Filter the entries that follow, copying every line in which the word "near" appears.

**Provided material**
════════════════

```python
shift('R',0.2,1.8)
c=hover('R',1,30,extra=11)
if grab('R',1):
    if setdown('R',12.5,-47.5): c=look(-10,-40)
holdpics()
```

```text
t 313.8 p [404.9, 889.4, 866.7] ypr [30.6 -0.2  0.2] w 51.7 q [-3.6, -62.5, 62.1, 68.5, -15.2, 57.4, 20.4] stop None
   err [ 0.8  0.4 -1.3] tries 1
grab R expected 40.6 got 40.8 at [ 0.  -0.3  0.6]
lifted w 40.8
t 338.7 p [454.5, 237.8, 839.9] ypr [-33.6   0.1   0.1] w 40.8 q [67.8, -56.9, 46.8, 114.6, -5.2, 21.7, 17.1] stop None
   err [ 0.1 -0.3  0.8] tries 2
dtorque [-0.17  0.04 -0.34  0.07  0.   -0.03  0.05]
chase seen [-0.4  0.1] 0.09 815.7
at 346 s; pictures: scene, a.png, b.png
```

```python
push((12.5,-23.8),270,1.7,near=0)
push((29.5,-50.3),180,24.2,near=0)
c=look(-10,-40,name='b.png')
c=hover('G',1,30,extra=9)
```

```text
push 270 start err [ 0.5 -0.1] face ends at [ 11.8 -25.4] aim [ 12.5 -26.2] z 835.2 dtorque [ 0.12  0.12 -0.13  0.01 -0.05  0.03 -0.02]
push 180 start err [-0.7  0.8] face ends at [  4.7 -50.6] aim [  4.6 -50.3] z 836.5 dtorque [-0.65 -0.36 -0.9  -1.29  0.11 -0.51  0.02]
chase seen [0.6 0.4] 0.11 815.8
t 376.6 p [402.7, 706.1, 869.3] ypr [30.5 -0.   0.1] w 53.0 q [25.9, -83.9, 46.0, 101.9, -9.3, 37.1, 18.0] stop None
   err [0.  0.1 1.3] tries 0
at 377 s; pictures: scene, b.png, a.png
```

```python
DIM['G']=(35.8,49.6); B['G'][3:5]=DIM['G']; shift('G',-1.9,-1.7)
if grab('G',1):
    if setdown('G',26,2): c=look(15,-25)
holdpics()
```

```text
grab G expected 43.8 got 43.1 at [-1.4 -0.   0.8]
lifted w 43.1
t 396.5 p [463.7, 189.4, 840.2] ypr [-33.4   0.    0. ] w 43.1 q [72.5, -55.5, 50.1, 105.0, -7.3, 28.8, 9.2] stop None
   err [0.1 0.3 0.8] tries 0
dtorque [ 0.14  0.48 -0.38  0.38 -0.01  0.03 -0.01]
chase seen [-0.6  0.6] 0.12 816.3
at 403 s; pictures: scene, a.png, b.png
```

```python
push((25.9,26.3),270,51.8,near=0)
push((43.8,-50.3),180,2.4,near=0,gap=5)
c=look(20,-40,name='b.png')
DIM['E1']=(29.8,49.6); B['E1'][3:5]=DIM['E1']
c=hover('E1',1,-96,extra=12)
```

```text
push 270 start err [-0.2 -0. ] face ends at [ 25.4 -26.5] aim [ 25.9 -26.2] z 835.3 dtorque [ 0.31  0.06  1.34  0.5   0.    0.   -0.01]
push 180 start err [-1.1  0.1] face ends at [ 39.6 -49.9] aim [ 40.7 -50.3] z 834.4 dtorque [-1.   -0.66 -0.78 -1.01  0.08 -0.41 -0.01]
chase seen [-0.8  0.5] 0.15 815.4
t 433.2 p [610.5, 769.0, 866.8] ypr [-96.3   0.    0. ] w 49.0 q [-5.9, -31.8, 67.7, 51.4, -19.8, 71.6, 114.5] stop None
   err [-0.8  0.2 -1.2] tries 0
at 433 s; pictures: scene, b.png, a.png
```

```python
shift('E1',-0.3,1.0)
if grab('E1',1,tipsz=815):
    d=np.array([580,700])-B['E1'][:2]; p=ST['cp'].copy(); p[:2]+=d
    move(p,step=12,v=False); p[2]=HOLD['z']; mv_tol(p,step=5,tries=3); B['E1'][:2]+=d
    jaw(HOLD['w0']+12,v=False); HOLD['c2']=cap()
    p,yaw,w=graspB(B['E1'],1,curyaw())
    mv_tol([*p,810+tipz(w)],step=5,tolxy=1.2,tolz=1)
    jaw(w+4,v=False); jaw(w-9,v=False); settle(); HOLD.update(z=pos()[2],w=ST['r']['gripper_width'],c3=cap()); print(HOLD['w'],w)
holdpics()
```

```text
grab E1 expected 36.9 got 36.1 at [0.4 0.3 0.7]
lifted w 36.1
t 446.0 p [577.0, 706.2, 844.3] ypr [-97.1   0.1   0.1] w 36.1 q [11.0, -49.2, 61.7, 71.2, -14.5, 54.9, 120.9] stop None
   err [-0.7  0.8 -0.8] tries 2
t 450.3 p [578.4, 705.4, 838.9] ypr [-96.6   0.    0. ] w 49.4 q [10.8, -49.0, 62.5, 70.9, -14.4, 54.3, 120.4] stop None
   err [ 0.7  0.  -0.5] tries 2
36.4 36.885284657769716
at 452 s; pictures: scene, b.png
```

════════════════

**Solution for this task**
push((12.5,-23.8),270,1.7,near=0)
push((29.5,-50.3),180,24.2,near=0)
push((25.9,26.3),270,51.8,near=0)
push((43.8,-50.3),180,2.4,near=0,gap=5)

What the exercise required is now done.